The vicar, one of the most unsympathetic characters in the book, has his suspicions. He has always regarded Paul as something of a milksop and now that his stunning good looks have been blighted he is less of a catch than he might have been. He also has difficulty in believing Paul has got his daughter pregnant.
 
Paul meanwhile is still involved with his old, pre-war friend, Adam, and with Patrick, a local butcher with whom he served in the war and whom he truly loves. The wedding goes ahead. Eventually it is consummated. The child is born and Paul renounces his homosexual friends to honour his new commitments.
 
Marion Husband relates this story extremely well.
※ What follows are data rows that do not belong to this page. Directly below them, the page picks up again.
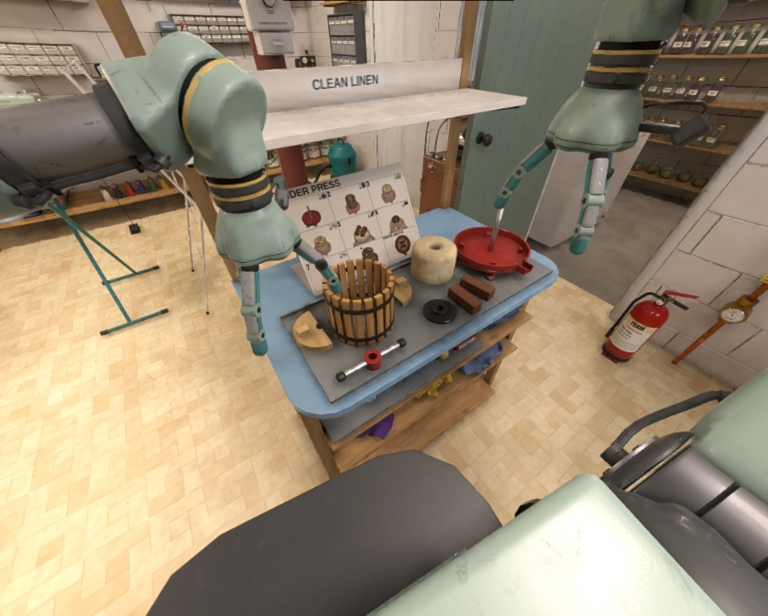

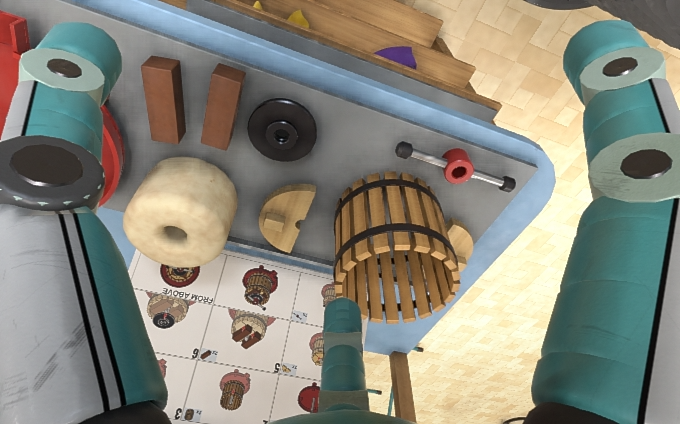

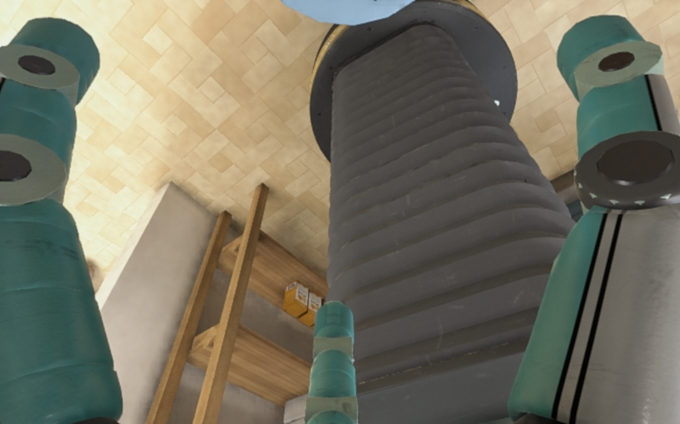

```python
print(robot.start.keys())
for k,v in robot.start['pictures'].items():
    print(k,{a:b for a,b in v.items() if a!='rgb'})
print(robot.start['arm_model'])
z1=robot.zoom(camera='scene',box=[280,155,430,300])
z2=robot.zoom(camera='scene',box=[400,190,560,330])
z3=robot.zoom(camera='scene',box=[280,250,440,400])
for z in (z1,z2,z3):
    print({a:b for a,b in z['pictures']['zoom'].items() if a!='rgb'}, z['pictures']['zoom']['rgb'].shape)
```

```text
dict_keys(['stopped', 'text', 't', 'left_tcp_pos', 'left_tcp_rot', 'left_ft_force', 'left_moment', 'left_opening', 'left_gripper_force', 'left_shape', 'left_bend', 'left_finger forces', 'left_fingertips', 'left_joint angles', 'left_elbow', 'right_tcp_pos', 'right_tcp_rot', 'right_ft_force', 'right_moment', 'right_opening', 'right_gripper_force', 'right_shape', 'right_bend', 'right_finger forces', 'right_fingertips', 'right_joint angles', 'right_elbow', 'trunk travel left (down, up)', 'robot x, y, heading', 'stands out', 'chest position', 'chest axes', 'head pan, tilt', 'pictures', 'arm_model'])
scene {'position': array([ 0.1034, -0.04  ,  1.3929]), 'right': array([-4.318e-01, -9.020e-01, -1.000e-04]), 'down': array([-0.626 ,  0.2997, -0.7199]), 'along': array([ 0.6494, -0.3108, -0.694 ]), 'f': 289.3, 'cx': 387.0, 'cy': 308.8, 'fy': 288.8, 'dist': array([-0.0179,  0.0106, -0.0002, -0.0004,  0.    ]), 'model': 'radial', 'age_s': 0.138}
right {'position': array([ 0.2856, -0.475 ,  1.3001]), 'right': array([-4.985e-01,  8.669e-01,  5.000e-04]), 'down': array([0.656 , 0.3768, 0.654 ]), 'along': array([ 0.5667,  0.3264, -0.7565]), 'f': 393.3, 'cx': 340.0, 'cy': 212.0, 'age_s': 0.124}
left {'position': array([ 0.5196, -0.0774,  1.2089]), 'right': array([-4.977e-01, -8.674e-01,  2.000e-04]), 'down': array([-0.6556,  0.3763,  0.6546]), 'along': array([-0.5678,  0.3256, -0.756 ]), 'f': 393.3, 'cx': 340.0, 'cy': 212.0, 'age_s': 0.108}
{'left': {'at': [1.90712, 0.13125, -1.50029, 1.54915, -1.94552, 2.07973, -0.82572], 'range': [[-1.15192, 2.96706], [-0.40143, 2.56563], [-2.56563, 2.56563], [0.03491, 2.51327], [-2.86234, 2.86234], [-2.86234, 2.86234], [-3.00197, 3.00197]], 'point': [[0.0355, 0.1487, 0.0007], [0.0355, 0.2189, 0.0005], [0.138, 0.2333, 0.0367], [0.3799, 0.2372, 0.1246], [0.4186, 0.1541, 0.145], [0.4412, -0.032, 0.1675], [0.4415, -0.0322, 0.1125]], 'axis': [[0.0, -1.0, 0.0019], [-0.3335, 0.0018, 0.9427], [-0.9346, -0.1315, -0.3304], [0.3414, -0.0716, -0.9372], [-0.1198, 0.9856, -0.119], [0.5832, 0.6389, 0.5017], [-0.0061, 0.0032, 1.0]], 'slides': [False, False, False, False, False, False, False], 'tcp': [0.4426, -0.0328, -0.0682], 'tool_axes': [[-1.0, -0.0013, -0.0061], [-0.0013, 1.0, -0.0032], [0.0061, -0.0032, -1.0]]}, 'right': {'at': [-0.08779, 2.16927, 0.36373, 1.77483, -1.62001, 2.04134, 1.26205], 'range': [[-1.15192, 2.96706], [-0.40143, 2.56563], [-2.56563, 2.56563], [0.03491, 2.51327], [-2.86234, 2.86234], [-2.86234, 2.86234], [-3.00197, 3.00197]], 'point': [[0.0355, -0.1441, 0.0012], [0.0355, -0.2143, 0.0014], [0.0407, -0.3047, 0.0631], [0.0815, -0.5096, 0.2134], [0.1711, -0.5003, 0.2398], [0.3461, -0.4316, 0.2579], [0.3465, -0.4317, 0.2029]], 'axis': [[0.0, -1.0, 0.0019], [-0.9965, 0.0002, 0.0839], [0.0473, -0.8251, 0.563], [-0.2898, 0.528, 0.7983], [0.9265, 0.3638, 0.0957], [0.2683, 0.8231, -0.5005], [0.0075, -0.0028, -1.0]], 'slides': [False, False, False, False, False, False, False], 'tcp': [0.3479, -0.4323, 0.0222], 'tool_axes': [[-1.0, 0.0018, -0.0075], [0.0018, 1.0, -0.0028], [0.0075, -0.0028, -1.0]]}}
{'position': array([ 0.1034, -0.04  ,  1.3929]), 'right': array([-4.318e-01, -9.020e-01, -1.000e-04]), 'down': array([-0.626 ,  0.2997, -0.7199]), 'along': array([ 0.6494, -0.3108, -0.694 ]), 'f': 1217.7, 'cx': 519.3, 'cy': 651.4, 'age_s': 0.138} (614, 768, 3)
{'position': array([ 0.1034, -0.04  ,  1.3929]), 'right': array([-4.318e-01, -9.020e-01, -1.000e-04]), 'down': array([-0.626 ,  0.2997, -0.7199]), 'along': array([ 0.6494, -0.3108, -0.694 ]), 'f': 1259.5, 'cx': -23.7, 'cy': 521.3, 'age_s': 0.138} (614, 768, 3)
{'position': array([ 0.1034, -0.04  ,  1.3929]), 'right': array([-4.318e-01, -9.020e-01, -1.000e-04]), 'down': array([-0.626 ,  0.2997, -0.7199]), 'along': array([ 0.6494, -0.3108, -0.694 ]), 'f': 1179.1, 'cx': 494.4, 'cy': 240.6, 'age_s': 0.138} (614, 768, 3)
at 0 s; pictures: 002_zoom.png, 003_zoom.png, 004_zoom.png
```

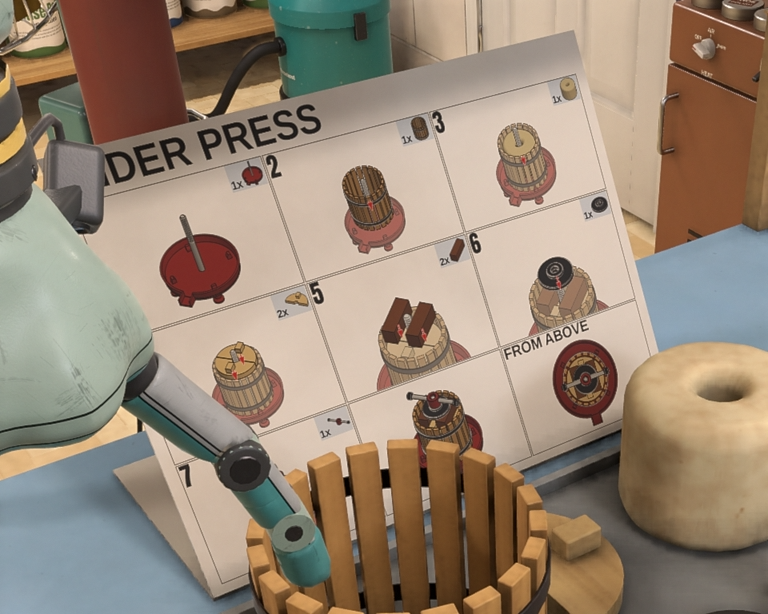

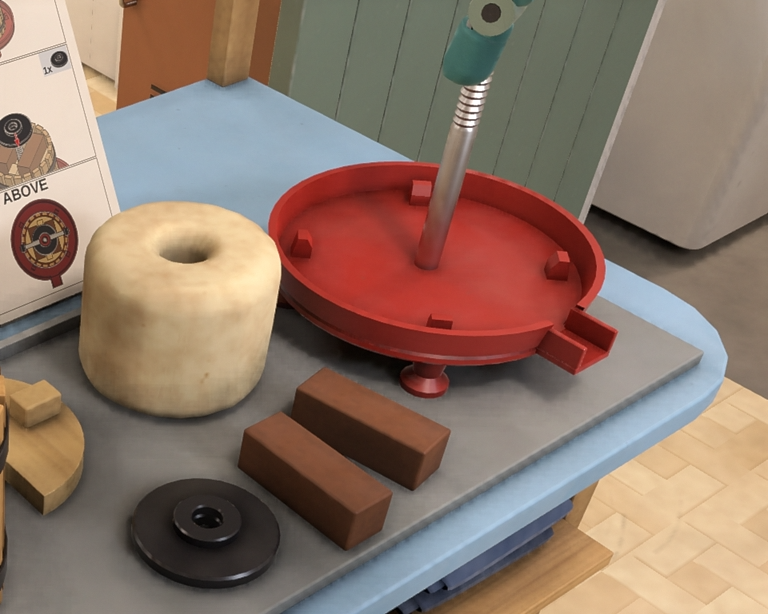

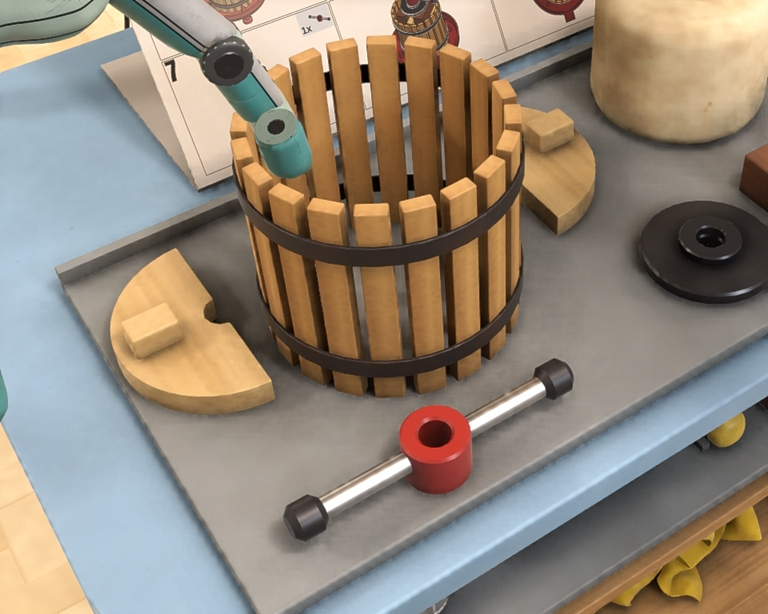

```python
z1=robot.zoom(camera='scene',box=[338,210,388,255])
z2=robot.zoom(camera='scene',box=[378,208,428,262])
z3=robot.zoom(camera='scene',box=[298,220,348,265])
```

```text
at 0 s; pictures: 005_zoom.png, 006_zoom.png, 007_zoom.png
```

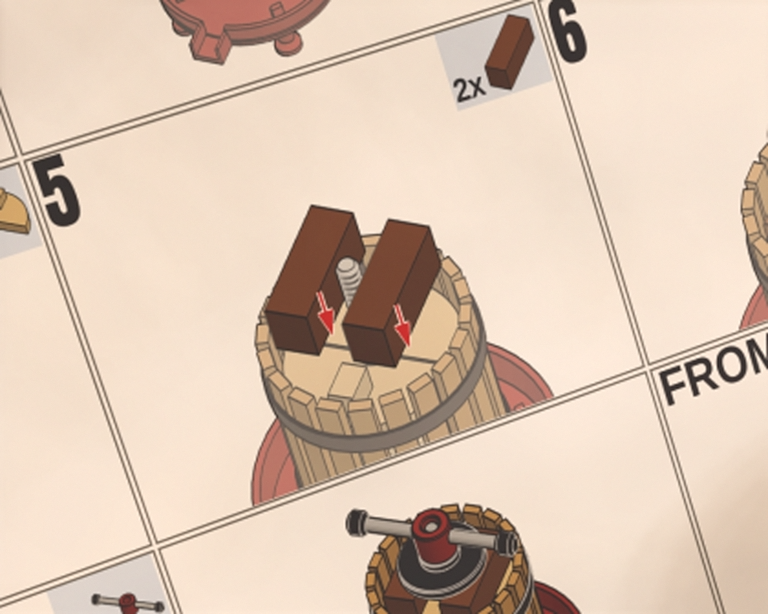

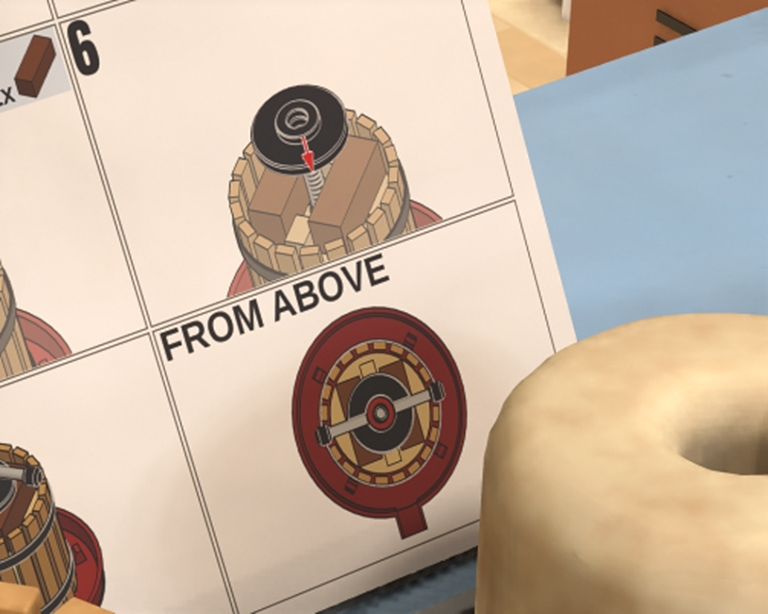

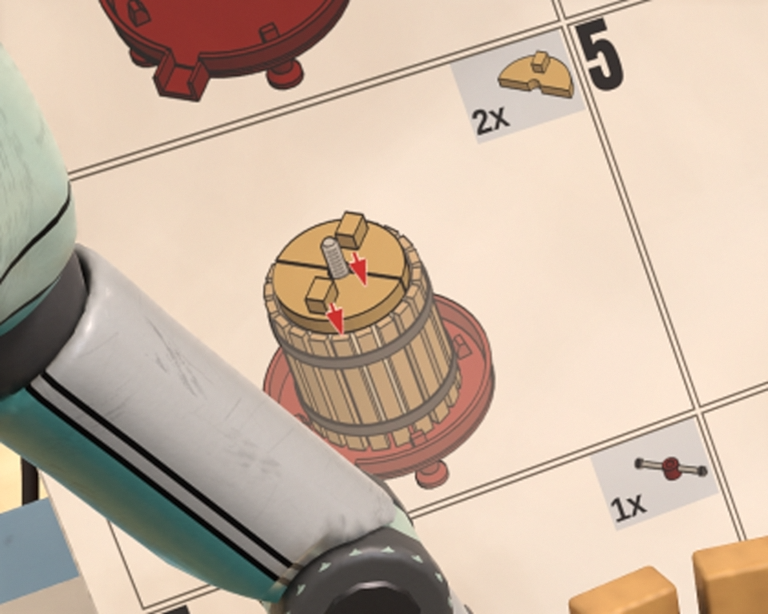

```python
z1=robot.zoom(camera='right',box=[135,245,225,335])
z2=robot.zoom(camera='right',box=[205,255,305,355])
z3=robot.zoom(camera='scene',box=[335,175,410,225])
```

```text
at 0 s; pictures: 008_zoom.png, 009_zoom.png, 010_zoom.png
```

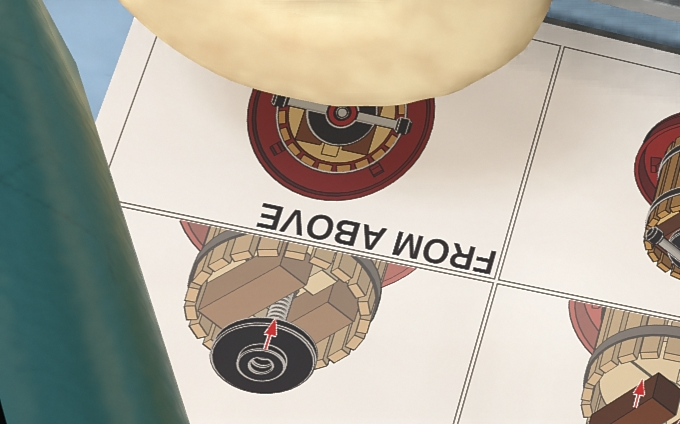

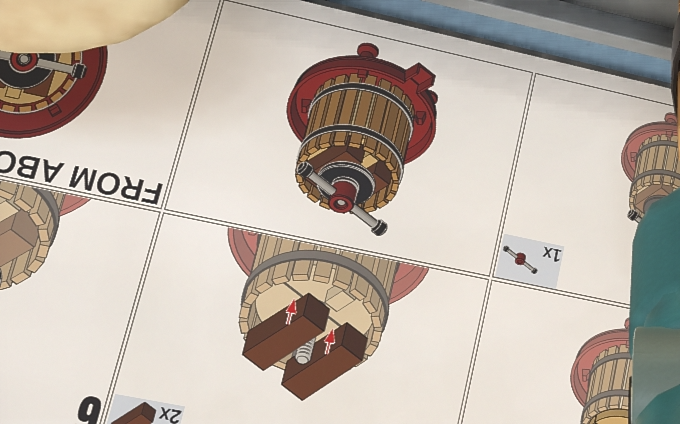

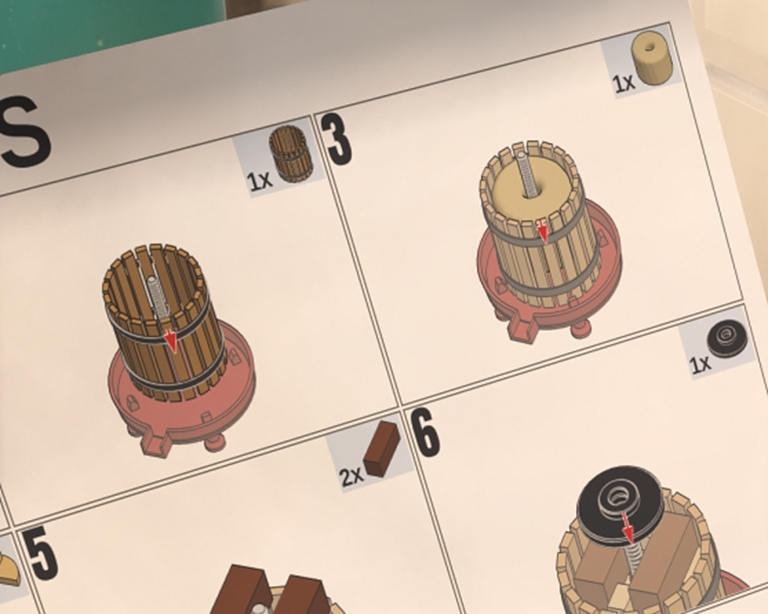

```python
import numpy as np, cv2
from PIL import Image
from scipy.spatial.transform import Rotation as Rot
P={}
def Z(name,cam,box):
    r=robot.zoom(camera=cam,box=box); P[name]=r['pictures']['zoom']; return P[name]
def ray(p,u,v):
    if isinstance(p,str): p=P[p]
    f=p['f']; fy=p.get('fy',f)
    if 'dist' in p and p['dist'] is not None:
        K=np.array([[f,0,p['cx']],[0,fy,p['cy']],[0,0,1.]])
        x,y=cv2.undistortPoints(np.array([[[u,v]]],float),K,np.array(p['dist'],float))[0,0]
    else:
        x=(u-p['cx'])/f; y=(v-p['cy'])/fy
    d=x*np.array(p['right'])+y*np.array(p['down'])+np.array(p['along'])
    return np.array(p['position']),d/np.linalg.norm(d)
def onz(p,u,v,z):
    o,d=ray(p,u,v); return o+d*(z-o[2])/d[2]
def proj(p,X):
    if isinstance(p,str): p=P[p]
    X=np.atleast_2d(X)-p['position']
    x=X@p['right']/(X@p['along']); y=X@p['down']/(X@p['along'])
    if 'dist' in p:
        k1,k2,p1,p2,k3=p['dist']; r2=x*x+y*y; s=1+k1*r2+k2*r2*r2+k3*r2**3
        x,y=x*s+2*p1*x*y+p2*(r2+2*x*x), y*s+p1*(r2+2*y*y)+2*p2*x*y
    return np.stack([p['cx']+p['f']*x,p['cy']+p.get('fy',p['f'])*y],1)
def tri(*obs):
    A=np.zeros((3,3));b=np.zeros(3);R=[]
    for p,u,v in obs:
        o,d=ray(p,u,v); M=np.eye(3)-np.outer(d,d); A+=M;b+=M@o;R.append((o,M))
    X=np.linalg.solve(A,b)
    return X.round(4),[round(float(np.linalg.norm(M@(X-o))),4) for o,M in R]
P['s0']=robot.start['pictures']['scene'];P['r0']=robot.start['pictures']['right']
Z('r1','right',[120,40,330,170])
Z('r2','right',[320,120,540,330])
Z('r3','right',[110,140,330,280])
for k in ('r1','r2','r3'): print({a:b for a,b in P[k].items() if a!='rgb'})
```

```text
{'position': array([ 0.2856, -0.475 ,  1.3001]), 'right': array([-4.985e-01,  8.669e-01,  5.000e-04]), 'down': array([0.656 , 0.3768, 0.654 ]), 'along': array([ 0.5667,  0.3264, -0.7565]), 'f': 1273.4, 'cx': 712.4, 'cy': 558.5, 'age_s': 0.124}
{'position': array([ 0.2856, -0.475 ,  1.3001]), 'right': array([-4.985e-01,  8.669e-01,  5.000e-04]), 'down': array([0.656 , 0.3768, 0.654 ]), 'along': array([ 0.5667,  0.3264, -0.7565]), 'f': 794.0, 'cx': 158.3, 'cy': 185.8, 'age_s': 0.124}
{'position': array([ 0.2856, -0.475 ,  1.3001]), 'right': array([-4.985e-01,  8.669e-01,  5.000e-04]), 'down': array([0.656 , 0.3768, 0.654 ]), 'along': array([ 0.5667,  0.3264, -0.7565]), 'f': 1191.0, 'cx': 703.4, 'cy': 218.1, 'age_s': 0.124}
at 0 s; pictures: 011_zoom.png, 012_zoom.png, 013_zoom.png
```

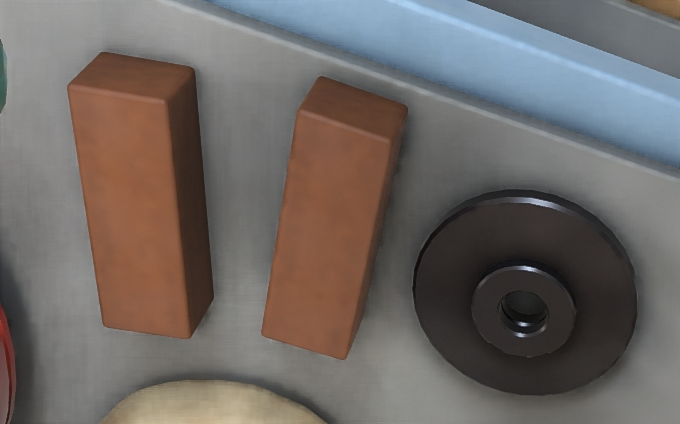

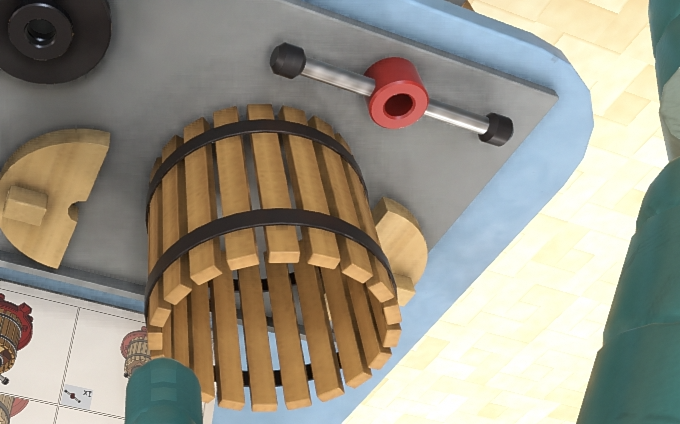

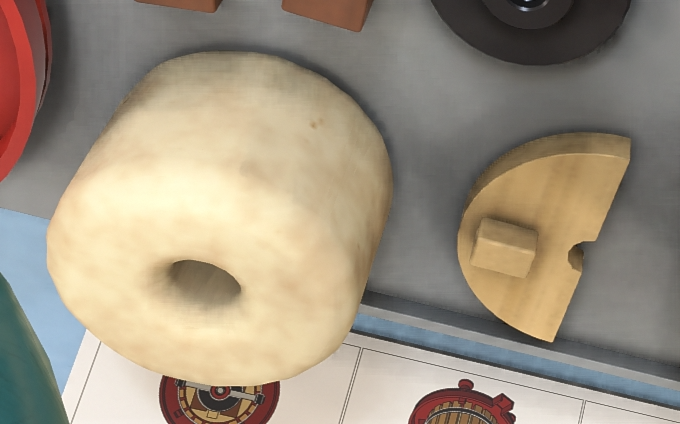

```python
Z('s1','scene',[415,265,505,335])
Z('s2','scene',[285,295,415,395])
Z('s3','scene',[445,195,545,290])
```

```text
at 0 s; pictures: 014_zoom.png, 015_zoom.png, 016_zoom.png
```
The reader is fully engaged and feels (at least this one did) great sadness at Paul’s grand renunciation. My only reservation, as I remarked at the beginning of this review, is the absence of any real period feel. Educated as I was as a child by Edwardian teachers, women who were then known as “maiden ladies”, who had never married because the flower of England’s youth had been wiped out in France, I was very aware of their speech patterns and outlook. There is no hint of that in this novel which seems very contemporary apart from the need to save Margot’s “honour”. Nonetheless, this is a fine and thought-provoking book, well-organised and totally believable. Had The Boy I Love created the same atmosphere as Bertram Cope's Year it would have been nearly perfect. As it is it deals honestly but somewhat anachronistically with its subject matter.